Se veía que lo decía en serio, sus ojos extraviados hacían presagiar lo peor.
—Está bien, está bien… Le doy mi palabra de que bajaré personalmente a buscarle, y quédese tranquilo: no se lo diré a nadie. Pero su amigo no podrá verle hasta mañana a las nueve, cuando se abre la puerta de las visitas.
—De acuerdo, esperaré hasta mañana… —articuló el escocés, a su pesar, sintiendo que esa noche de espera supondría una eternidad para él— Hasta las nueve en punto.
La enfermera se dispuso a cambiarle la botella de suero.

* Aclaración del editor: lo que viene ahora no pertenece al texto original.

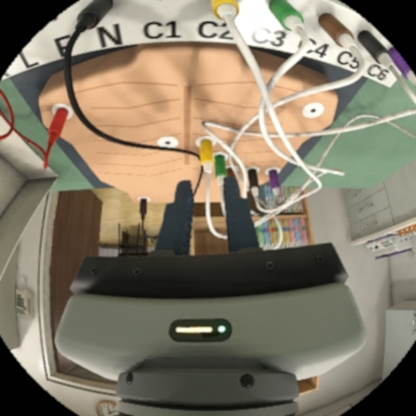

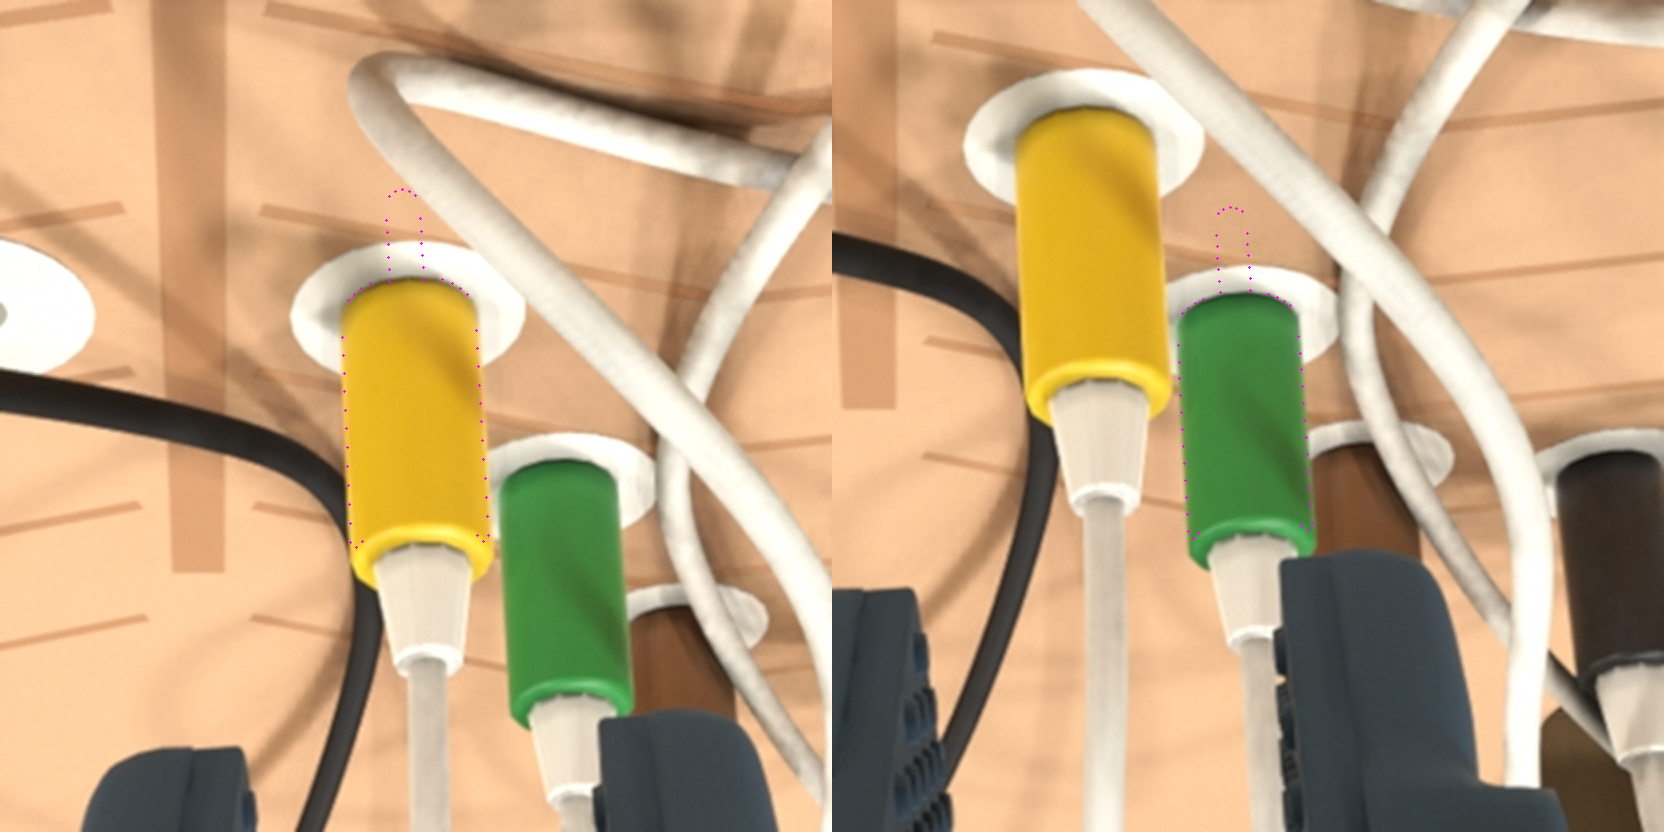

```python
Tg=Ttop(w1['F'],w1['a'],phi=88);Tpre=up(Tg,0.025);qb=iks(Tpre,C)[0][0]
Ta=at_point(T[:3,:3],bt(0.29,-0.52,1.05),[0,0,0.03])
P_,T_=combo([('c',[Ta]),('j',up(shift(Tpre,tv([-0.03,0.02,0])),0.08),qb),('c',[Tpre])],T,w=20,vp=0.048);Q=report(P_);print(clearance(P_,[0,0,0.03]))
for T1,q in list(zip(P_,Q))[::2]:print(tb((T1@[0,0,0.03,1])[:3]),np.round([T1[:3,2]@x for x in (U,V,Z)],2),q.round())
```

—Eso ya está mejor, pero yo también le voy a pedir una cosa.
—Pídame lo que quiera.
—Si yo le he prometido que bajaré al puerto, y le doy mi palabra de que lo haré, usted va a prometerme a mí que no se moverá de esta cama, pase lo que pase.
Conway intentó esbozar una sonrisa. Tenía todos los músculos de la cara entumecidos, le dolían.
—Usted gana —dijo al fin—, se lo prometo.
Poco después, en cuanto volvió a quedarse solo, su cuerpo se rindió a una laxitud extrema. Sintió que se dormía, y esa sensación le llenó de un oscuro temor. Temía volver a caer en los pozos de Amarna, en el aquel laberinto con forma de enigma en torno a una sola palabra: Pertun-Hotep. Ya no sabía dónde estaban las fronteras del sueño y las de la realidad. Pero esa noche ya no volvió a soñar, el tiempo de los delirios había quedado atrás.